Merriam Webster defines woke in a few different ways.
The first is, "aware of and actively attentive to important societal facts and issues (especially issues of racial and social justice)". This is a strictly positive definition, however, the additional context is added of, "often used in contexts that suggest someone's expressed beliefs about such matters are not backed with genuine concern or action". This seems to suggest that woke can be used as a derogatory term.
The second is, "reflecting the attitudes of woke people". There are examples provided, but the usage of the word 'woke' in the definition of the word 'woke' would almost certainly mean that the usage of the word relies on that of another definition, meaning this definition is irrelevant.
The third is, "politically liberal or progressive (as in matters of racial and social justice) especially in a way that is considered unreasonable or extreme". This is a definition that strictly is used as derogatory.
The final definition is: "past tense and past participle of wake". Clearly, this is not the definition of 'woke' we are referring to. It's informational and irrelevant.
This means that only the first and third definitions are relevant, to which the first can be used in a positive way or a negative way, and the third can be used in a negative way.
Compare that to definitions of 'cis'.
dictionary.com defines cis as, "Cis is short for cisgender, which refers to when a person’s gender identity corresponds to their sex as assigned at birth.
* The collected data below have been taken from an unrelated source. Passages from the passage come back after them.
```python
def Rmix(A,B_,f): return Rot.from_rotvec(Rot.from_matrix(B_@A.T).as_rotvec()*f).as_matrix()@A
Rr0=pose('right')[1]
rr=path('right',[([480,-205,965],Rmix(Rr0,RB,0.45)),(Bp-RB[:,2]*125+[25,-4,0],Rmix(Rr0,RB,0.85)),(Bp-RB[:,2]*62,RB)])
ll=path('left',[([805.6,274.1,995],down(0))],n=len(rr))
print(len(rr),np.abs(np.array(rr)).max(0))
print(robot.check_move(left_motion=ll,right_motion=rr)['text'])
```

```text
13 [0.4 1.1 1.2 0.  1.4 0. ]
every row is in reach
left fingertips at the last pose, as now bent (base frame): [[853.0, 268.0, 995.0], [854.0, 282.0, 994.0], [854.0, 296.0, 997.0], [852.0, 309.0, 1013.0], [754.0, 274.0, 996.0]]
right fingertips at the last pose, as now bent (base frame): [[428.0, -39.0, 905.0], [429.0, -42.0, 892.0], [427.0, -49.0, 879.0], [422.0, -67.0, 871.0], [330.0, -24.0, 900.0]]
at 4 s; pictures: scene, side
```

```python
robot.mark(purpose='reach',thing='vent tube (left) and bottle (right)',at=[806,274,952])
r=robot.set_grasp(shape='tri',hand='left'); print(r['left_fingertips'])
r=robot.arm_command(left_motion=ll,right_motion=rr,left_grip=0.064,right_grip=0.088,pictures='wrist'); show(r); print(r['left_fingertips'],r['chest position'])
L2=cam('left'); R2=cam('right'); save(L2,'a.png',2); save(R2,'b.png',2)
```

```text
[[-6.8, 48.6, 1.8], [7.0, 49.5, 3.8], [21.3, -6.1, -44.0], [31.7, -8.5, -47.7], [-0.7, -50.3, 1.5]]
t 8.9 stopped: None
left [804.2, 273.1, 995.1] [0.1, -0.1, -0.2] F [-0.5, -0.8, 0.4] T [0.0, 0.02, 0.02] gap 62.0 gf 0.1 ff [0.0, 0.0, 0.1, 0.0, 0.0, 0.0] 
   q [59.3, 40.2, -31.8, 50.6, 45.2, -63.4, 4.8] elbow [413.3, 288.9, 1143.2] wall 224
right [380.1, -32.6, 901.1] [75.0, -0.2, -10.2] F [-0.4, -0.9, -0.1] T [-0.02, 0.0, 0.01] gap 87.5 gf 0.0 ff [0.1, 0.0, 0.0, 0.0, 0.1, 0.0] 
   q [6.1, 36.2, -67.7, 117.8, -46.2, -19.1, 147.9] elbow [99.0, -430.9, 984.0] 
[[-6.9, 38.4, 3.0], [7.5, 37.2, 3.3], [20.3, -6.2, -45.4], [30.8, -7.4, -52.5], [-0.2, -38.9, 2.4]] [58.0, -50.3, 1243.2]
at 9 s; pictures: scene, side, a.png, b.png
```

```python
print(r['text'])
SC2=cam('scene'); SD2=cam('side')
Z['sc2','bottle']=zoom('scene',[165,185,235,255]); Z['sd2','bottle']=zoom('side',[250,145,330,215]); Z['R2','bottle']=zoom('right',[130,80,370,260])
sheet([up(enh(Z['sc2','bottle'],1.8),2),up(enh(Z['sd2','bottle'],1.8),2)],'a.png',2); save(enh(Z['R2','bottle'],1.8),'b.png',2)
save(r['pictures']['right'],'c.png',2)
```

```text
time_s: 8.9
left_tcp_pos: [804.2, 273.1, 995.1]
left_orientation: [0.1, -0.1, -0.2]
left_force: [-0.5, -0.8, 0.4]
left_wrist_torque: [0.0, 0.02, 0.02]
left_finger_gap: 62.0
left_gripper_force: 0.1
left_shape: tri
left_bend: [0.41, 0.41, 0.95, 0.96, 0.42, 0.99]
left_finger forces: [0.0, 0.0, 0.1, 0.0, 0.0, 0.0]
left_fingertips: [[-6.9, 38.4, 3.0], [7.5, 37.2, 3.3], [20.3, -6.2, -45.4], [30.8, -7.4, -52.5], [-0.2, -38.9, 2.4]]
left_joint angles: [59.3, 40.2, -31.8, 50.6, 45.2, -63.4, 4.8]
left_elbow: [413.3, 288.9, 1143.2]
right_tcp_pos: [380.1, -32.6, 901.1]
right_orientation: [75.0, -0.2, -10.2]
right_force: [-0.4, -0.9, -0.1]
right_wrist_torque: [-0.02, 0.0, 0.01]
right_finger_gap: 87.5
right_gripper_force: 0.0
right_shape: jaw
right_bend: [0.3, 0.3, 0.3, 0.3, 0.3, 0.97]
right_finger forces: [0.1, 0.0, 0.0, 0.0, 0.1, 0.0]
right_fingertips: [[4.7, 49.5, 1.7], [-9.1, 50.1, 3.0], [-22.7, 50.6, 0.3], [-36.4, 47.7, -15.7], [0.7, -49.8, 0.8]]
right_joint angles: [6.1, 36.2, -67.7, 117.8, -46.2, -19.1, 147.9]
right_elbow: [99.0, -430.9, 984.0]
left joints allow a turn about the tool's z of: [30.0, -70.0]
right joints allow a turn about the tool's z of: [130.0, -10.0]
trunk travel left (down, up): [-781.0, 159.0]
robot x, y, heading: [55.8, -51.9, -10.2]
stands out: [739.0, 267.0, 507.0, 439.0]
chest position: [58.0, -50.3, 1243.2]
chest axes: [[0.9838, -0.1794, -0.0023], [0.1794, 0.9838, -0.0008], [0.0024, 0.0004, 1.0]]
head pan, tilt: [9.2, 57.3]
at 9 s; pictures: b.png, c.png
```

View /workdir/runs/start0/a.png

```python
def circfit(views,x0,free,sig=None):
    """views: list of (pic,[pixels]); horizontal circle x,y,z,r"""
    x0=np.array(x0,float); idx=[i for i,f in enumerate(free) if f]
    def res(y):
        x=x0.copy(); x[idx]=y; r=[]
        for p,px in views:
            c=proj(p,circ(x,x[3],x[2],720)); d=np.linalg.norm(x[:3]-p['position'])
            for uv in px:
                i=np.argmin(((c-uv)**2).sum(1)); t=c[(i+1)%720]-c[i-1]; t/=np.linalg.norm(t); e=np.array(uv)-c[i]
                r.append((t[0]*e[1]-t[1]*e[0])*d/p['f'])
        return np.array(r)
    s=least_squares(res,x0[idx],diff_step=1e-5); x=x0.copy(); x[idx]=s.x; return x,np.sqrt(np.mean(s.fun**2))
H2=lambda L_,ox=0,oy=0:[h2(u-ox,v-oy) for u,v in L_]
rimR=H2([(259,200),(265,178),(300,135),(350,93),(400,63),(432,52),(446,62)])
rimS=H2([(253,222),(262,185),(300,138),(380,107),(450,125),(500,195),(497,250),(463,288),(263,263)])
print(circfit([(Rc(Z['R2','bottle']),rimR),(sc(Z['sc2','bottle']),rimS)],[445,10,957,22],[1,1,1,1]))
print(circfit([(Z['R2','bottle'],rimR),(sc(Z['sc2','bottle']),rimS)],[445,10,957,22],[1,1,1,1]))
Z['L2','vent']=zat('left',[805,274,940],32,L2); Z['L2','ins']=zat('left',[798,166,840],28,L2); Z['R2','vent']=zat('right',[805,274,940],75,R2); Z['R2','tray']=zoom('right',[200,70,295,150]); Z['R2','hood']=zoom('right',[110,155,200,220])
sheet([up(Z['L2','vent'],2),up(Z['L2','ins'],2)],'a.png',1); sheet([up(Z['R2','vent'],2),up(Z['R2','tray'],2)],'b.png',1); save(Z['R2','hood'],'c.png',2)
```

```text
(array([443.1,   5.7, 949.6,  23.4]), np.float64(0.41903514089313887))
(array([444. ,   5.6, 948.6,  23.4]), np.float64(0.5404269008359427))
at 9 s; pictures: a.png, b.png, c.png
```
Cisgender is the opposite of transgender." This is a strictly informational meaning.
Merriam Webster defines cis in a few ways:
"characterized by having certain atoms or groups of atoms on the same side of the longitudinal axis of a double bond or of the plane of a ring in a molecule". This is not the usage of cis we are looking for. This is informational, and irrelevant.
"[by shortening] : cisgender". This takes us to the cisgender definition, which we'll move over to shortly.
"relating to or being an arrangement of two very closely linked genes in the heterozygous condition in which both mutant alleles are on one chromosome and both wild-type alleles are on the homologous chromosome". This is not the usage of cis we are looking for. This is informational, and irrelevant.
(abbreviation) "Commonwealth of Independent States" Clearly, this isn't what we're looking for. Informational, moving on.
(prefix) "on this side" Informational, not relevant nor irrelevant.
(prefix) "cis" Wow, the definition of cis is, cis? Sarcasm aside, this seems to be relying on the other prefix definition of cis in chemistry contexts. Informational, not relevant.
Onward to 'cisgender' definitions:
Merriam Webster provides only one definition: "of, relating to, or being a person whose gender identity corresponds with the sex the person was identified as having at birth". This is a strictly informational term.
Even if we include irrelevant definitions, we end up with multiple derogatory means to use woke, while informational means to use cis. Yes, there are positive ways to use woke as well, but the point is that there is no basis in definition to classify 'cis' as a slur, but there is basis in defintion to classify 'woke' as a slur.
Disclaimer: Nearly any word, if not every word, can be used in a derogatory way. This includes cis and cisgender. However, definitions evolve based on popular usage of how the words are used(see 'literally'). Being that no definition has been added to cis or cisgender to be used in a derogatory way, this would mean that any derogatory usage of cis or cisgender makes up a negligible portion of uses of the word.